Williams’ embellishments — lies, more accurately — are disturbing precisely because hard-bitten journalists of old scorned the limelight in favor of the search for truth. At least, that’s the legacy of guys like Walter Cronkite. But Williams, Hannity, Blitzer, 0’Reilly and their ilk are celebrities rather than humble news readers or shabbily attired researchers.
So I’m truly surprised by our apparent shock and sense of betrayal at Williams’ fictional tales. His lies caused no physical harm, as far as I know. Lies told to George W. Bush and the American people by the likes of Dick Cheney, Paul Wolfowitz and Donald Rumsfeld — well, those caused some real damage … and many thousands of lives.
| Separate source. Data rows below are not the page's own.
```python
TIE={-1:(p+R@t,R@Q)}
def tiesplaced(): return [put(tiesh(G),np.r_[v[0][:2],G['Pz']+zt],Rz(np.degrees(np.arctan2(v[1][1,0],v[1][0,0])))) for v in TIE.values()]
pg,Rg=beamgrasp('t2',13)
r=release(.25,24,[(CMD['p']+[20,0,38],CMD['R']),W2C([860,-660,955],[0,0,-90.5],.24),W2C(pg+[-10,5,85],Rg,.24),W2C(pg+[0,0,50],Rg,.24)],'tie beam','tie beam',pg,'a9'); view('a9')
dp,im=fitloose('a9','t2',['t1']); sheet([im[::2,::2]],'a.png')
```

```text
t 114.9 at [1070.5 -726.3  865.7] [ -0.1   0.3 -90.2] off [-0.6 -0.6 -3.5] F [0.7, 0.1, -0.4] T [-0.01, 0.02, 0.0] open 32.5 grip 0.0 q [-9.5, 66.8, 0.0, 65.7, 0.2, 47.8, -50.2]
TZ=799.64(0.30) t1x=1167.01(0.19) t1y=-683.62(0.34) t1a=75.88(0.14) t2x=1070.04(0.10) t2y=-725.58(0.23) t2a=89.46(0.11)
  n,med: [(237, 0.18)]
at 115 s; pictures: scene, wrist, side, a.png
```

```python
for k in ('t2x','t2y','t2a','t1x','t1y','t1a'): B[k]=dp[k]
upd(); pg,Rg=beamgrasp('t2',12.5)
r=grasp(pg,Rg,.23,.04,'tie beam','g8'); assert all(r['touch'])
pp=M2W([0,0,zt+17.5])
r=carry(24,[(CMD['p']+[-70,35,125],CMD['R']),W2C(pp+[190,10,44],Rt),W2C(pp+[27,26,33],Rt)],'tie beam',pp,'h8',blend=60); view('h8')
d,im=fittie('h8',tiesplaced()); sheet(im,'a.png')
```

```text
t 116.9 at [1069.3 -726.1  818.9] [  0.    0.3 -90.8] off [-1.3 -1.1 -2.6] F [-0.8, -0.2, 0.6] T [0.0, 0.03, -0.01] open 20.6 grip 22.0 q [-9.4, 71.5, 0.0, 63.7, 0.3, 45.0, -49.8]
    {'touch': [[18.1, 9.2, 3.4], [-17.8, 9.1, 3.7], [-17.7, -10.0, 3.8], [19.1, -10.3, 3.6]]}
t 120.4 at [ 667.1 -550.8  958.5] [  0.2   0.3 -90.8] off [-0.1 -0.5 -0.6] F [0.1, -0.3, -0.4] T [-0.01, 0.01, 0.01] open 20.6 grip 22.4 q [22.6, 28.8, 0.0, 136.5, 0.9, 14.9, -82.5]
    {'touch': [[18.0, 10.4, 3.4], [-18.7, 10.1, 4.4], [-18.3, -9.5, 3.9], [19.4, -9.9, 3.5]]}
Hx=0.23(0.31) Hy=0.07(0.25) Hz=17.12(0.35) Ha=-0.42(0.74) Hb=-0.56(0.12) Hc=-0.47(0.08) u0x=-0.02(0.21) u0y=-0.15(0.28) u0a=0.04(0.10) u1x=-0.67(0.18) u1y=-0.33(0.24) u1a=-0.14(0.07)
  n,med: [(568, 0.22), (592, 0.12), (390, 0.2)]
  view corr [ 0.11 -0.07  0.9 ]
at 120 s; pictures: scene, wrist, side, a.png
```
The outrage? Well, they have some powerful media protection. The apologies? Leave that to Williams.
Well, as I told the NFL scouts who traveled across the pond to speak with me after my memorable performance as quarterback of the Prague Lions …
I’m not lying. Two NFL scouts sat down with me, looking for some direction in terms of young football talent in Europe and hoping I could scribble down a few useful phone numbers. And this came immediately after my time as signal caller — albeit third string, and albeit for pre-season only — for the Super Bowl bound team.
See — the facts are there. Don’t know how you could interpret the sequence of events any other way.